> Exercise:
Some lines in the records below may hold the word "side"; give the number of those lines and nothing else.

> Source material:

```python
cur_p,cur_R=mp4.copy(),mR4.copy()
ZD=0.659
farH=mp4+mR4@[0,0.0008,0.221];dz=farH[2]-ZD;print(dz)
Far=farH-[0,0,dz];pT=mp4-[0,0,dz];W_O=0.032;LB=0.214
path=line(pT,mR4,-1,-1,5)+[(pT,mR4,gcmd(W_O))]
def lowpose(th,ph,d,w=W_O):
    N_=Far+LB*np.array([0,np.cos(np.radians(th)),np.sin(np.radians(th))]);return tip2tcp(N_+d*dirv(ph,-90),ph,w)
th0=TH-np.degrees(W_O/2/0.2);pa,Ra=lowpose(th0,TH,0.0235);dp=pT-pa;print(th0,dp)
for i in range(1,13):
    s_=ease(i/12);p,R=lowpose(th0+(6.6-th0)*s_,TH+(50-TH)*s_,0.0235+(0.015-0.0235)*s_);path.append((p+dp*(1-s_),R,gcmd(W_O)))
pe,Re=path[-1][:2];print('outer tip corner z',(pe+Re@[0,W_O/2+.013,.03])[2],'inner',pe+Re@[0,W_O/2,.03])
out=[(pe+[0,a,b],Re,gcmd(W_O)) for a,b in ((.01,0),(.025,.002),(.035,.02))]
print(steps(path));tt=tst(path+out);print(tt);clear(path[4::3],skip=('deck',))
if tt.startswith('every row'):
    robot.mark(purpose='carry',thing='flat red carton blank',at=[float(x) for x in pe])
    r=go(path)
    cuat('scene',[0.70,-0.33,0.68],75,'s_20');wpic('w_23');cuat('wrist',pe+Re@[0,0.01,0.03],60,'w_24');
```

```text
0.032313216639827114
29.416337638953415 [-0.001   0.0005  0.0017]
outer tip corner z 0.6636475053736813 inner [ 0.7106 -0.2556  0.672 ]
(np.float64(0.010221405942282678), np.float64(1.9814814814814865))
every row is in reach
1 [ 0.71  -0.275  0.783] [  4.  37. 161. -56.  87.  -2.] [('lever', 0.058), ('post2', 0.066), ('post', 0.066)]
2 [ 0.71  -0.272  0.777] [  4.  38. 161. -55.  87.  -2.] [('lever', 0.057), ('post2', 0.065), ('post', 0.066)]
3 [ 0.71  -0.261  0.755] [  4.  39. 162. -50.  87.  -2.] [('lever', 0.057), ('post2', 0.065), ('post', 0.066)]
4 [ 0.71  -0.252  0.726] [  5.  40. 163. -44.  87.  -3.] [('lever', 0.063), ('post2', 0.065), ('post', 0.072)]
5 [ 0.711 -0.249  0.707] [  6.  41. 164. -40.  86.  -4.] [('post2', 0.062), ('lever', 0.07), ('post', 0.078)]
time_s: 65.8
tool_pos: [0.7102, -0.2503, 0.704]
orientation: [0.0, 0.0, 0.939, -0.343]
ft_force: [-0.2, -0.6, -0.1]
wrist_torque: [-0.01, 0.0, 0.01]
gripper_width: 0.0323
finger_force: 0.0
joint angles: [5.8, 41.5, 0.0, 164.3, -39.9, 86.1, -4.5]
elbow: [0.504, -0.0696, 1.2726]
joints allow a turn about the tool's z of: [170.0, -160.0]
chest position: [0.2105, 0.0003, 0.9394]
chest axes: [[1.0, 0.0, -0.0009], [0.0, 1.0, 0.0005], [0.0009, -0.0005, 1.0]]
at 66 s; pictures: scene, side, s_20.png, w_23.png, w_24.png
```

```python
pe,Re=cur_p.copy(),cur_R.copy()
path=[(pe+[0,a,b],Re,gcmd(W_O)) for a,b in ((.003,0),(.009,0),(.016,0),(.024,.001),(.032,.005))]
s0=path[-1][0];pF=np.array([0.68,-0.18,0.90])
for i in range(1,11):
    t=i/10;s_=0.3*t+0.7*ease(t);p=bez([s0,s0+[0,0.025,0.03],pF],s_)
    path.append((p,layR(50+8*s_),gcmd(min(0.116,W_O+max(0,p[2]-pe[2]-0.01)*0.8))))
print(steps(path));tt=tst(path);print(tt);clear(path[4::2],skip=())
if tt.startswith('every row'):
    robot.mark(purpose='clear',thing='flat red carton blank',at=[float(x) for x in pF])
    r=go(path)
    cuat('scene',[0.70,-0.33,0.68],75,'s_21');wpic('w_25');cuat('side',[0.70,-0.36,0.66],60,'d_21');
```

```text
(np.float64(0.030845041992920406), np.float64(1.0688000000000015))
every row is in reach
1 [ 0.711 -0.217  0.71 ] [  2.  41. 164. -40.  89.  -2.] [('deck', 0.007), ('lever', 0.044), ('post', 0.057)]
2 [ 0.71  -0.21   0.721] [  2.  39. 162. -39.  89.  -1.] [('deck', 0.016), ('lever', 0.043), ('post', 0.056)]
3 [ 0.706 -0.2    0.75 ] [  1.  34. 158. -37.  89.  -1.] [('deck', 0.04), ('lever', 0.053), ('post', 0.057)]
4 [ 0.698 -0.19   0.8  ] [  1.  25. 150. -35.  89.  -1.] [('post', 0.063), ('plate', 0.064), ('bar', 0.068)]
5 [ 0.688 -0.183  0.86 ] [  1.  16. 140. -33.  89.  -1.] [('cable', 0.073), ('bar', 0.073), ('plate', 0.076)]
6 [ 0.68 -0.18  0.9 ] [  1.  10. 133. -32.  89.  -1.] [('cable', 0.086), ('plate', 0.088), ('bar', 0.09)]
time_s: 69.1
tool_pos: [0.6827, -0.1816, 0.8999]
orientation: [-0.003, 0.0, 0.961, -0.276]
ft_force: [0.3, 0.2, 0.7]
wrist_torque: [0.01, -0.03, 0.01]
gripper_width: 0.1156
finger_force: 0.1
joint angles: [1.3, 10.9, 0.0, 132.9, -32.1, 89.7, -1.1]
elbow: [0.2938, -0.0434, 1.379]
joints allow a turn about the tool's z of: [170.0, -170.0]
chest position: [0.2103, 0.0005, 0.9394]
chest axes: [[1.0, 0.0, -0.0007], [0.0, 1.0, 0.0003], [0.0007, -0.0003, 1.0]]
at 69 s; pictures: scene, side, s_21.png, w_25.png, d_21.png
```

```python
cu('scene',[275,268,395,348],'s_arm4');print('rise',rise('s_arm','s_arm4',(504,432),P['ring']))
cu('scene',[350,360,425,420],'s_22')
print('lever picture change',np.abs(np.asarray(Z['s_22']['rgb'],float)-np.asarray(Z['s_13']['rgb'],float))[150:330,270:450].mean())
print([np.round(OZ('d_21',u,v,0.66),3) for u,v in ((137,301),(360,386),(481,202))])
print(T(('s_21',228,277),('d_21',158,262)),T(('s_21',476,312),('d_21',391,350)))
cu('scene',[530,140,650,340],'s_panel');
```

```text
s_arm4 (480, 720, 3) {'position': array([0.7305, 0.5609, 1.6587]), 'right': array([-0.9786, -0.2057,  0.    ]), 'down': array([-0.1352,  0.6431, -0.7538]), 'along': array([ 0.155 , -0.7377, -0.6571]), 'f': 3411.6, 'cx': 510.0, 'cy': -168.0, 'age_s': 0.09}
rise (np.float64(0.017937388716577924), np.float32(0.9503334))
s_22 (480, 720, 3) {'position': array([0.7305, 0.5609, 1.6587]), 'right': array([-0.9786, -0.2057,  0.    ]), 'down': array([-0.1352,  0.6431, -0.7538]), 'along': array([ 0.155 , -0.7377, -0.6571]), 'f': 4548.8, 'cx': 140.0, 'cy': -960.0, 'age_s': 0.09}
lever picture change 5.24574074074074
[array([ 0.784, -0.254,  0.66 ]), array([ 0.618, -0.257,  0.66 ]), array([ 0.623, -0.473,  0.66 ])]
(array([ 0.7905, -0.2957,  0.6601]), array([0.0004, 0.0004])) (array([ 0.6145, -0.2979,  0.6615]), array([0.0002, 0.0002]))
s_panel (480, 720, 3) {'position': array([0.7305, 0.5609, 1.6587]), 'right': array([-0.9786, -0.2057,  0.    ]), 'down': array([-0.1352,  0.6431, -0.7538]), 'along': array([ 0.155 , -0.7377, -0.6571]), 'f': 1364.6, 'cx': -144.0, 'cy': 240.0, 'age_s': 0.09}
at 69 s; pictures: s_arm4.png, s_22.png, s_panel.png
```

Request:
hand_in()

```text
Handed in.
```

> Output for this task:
3